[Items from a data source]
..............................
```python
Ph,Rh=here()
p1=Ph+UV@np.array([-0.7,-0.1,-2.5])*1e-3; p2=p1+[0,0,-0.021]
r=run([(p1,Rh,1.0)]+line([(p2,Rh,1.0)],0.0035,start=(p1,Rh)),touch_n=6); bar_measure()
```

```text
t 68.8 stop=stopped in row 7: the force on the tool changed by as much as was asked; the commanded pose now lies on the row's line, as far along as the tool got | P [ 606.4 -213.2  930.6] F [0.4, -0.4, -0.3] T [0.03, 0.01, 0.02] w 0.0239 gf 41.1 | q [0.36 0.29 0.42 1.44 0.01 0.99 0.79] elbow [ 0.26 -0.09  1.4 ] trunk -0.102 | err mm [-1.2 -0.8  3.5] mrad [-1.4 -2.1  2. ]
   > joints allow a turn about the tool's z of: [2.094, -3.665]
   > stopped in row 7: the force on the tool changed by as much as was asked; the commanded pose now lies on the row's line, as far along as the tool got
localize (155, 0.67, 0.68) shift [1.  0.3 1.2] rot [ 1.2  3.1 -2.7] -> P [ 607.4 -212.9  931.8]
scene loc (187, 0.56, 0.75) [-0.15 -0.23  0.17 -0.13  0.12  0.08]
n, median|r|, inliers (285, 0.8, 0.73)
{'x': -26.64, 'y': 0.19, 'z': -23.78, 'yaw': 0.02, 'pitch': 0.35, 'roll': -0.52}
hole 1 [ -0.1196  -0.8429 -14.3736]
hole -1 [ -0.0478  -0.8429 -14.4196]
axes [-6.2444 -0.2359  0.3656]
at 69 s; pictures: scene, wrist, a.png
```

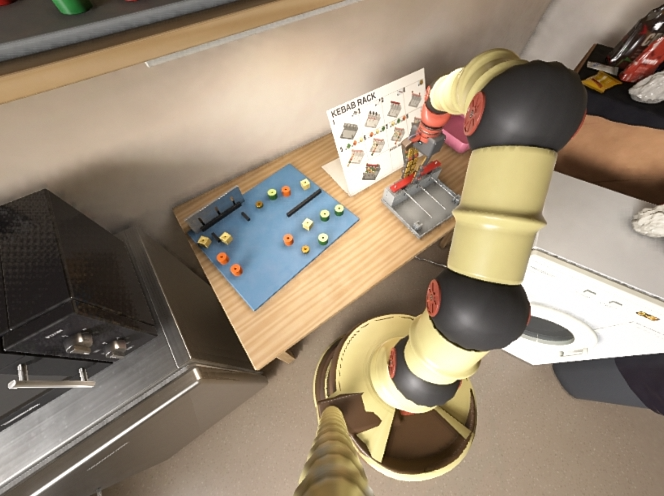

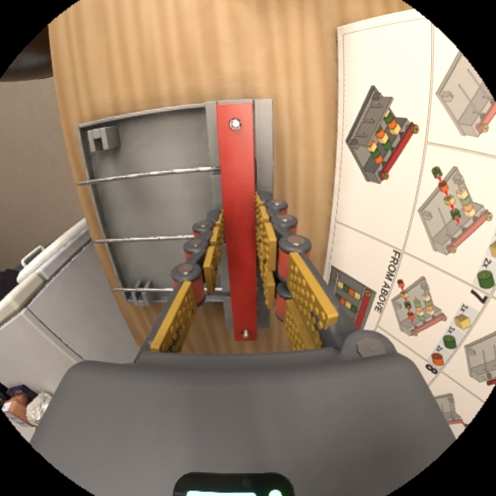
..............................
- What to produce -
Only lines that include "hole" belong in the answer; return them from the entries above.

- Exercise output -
hole 1 [ -0.1196  -0.8429 -14.3736]
hole -1 [ -0.0478  -0.8429 -14.4196]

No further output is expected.